She looked out the window at the top of the stairs, which she now stood in front of. It should have shown her the brick side and the windows of the next building over. Instead there were only the tempest-tossed woodlands below. It was the same story with the other window, the oval one above the table that in the real world would have overlooked the street. This was the place where she had first read Poe, and standing there, staring at it all, the distance of time felt like years.

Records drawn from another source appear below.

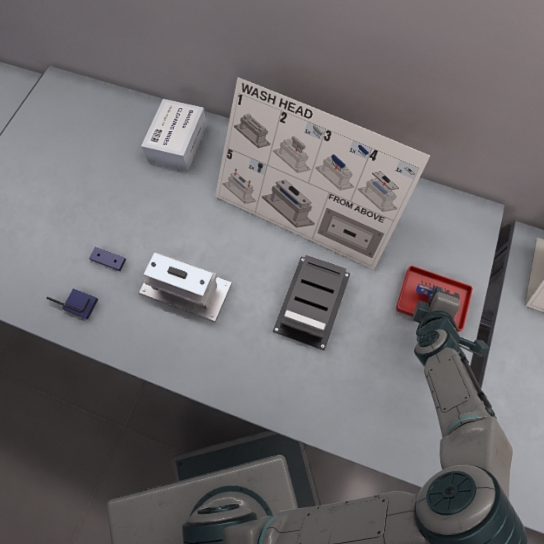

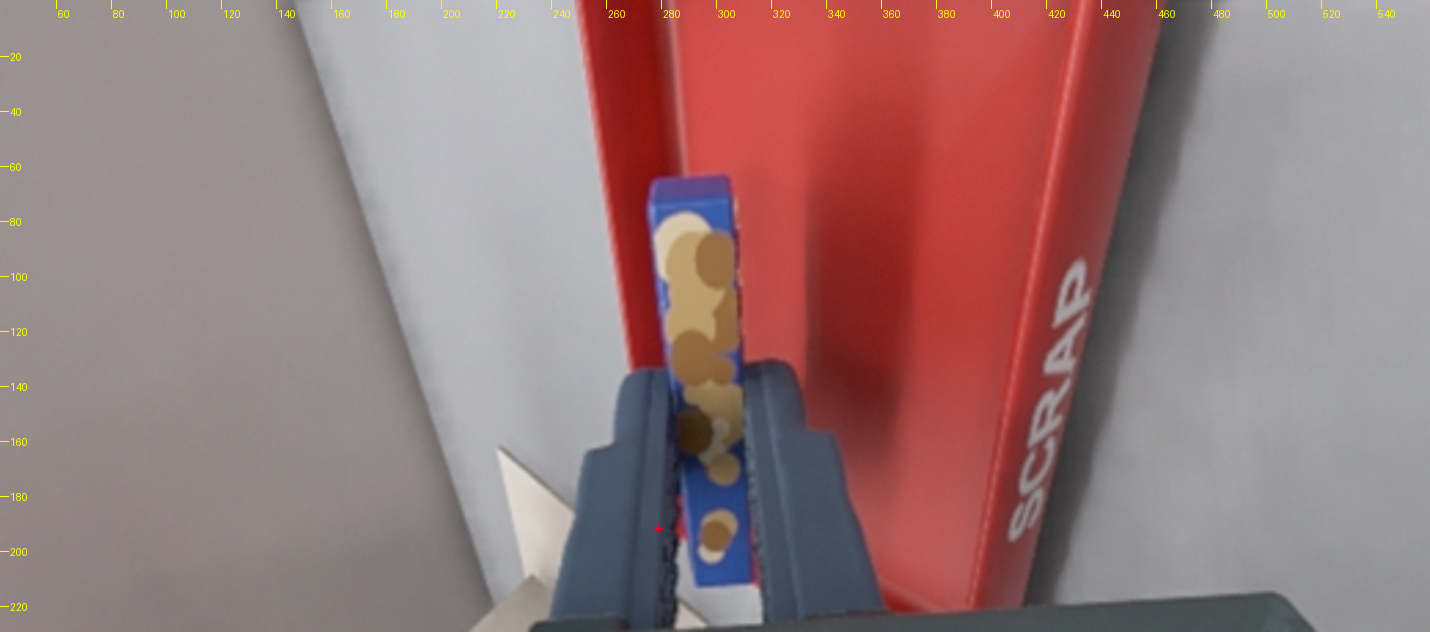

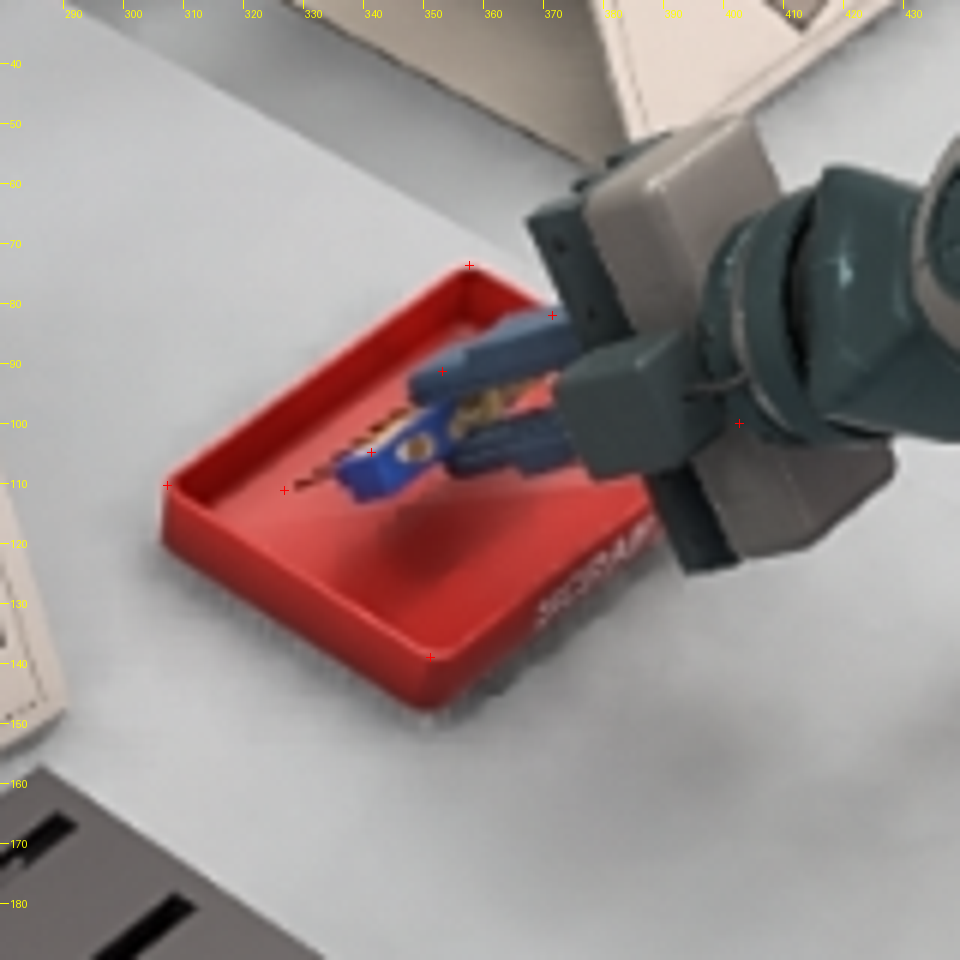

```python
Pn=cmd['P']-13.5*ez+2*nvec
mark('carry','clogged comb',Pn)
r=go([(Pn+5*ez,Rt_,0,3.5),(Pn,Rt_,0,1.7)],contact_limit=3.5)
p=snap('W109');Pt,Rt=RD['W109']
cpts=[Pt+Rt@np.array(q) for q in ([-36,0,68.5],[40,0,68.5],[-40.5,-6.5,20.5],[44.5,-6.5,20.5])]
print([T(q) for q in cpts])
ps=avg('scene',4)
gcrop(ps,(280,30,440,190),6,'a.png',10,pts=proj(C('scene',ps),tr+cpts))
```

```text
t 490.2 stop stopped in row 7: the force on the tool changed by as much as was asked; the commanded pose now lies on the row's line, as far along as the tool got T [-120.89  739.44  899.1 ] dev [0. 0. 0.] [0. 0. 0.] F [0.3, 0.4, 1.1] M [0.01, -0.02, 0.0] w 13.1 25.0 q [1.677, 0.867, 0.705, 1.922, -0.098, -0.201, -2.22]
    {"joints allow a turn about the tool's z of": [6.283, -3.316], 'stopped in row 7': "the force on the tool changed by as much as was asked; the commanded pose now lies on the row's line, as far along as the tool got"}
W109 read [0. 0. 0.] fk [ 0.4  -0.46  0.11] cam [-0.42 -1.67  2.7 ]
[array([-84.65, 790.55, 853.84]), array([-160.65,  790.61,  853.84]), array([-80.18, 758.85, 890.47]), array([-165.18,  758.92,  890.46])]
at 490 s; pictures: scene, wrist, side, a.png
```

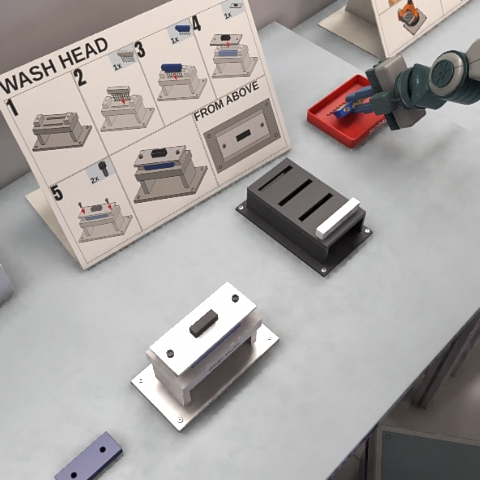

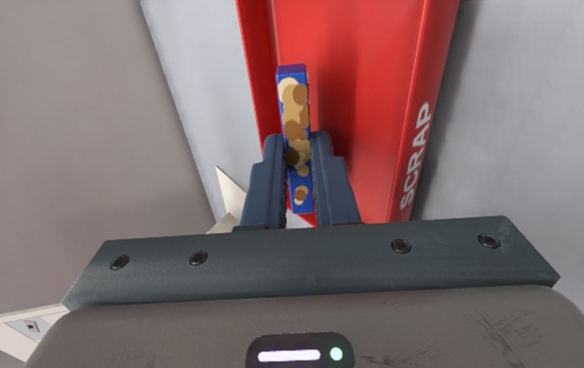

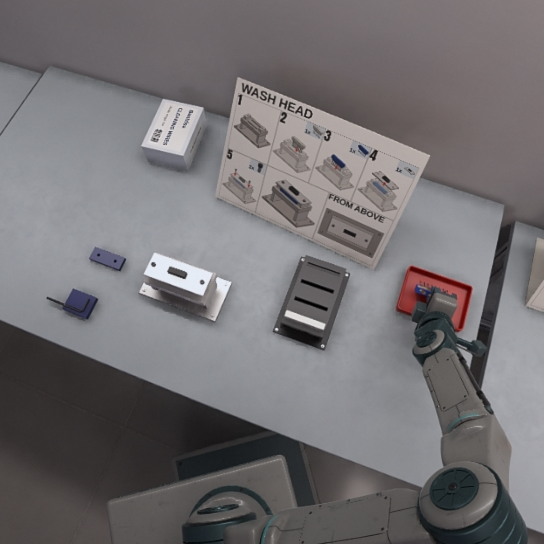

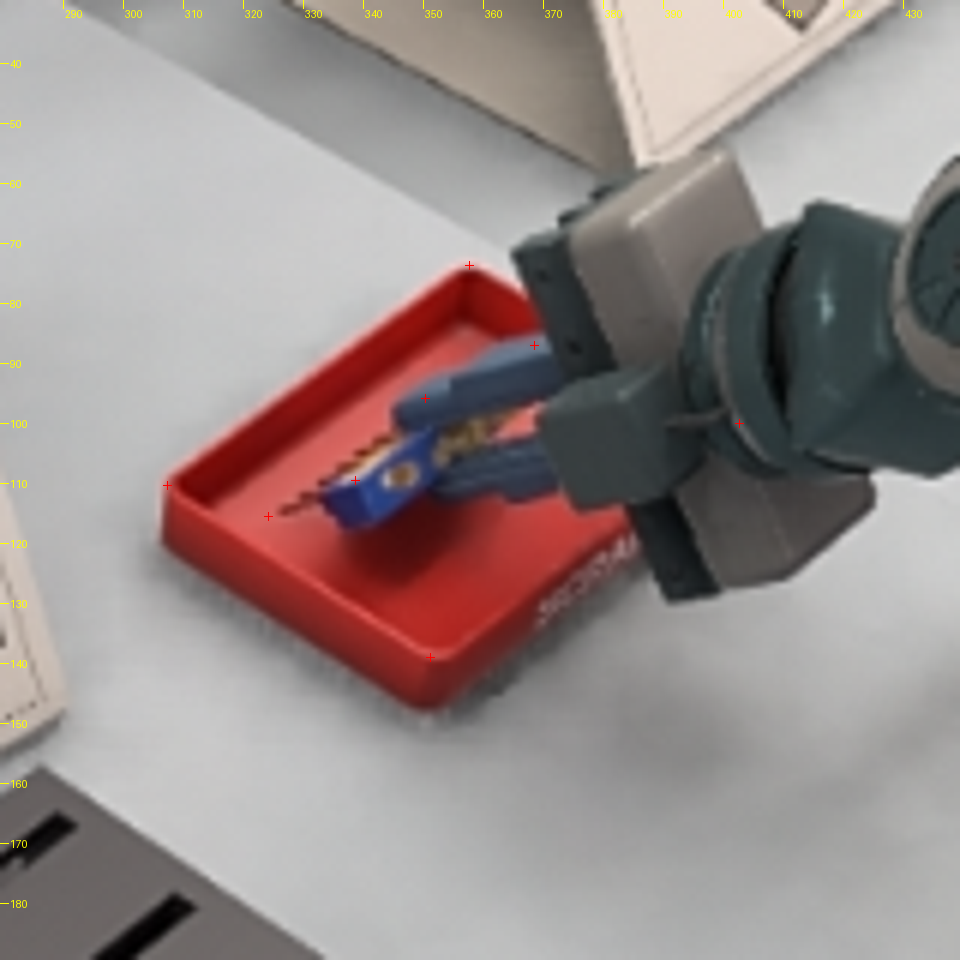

Isobel’s gaze traveled to a slim, familiar book floating near the table. She recognized it at once as Varen’s black sketchbook and went to snatch it out of the air. She held it between her hands and let her fingertips trail over the book’s surface, then hook beneath its cover. She opened the book, flipping through the pages crammed tight with his beautiful handwriting. She stopped at a spread of drawings, suddenly realizing that she’d seen them before. Roughly sketched faces stared up at her, faces with whole pieces missing. In the middle, she saw Pinfeathers’s familiar countenance, though he was not labeled by name. She remembered these pages from the day in the library, the first time they’d met to study. Isobel turned the book sideways, noticing a poem that stretched vertically down, crammed in between the artwork and the page’s edge.

The Nocs

The Nocs

They live in the floor

The Nocs

The Nocs

They knock on your door

The Nocs

The Nocs

Where there’s one, there’s more.

Isobel felt a rush of ice creep its way through her veins. She turned to the next set of pages, then the next, each strewn with words that seemed to flow into one another. She flipped faster, the pages seeming to whisper their contents. Her. Dream. Sleep. Return. She. Real. Need. Run.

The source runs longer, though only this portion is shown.